A study and interpretation of visual art production by individuals of Asian ancestry in the United States
from the mid-19th century to 1970

 

Chiura Obata, Setting Sun, Sacramento Valley,1927/1928, color woodcut on paper, 15 3/4 x 11 in., printed by Tadeo Takamigawa, Tokyo, private collection, San Franciso 
Chiura Obata, Setting Sun, Sacramento Valley,1927/1928, color woodcut on paper,
15 3/4 x 11 in., printed by Tadeo Takamigawa, Tokyo, private collection, San Francisco

Project Description:


Directed by Stanford Professor Gordon H. Chang and Professor Mark Dean Johnson of San Francisco State University, the Asian American Art Project at Stanford is the most comprehensive study and interpretation ever undertaken of the history of visual art produced by individuals of Asian ancestry in the United States from the mid-19th century to 1970. Fully collaborative in structure, the project involves scholars from fields including American History, Asian American Studies, Art History, East Asian Studies, Ethnic Studies, and Women's Studies.

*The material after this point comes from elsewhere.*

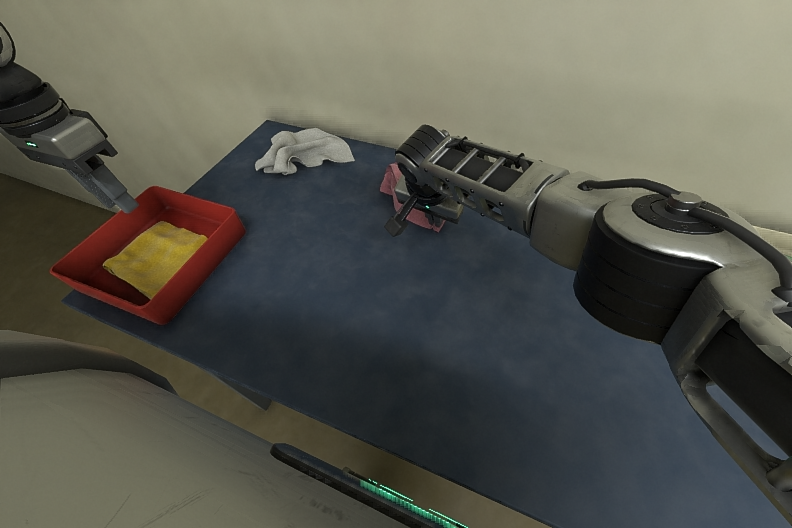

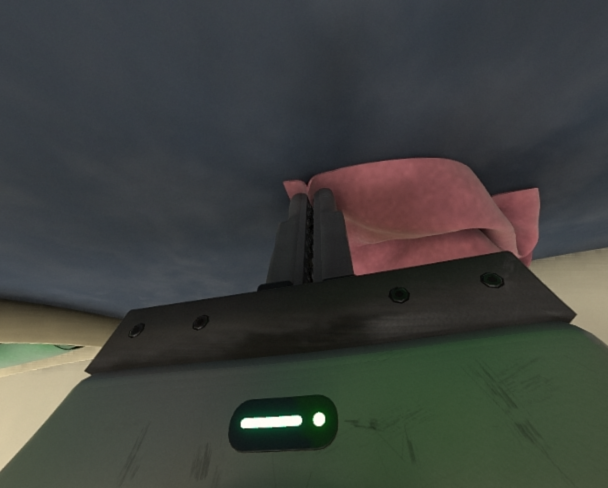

Over the last decade, a research team involving specialists from institutions including the Smithsonian Institution Archives of American Art, San Francisco State University, University of California at Los Angeles, and Stanford University, aided by more than fifty student interns, formed the foundation for this project. Research results now fill more than twenty linear feet of files, comprising the most comprehensive and largest resource about Asian American artists available anywhere. A major publication produced with the assistance of the Getty Foundation, the National Endowment for the Humanities, and Stanford University has resulted from this research and will be released by Stanford University Press on September 29, 2008. This research also provides the basis for a related exhibition, Asian/American/Modern Art: Shifting Currents, 1900-1970 organized by the Fine Arts Museums of San Francisco opening at the de Young Museum on October 25, 2008. The exhibition will also travel to the Noguchi Museum in 2009.

This project helps transform conceptions of American art and the lives of Asian Americans, and shifts discussion of American art history toward the west coast. It also contributes new transnational perspectives on Asian art history, and provides a multitude of new information to feed future exhibitions and related scholarly studies.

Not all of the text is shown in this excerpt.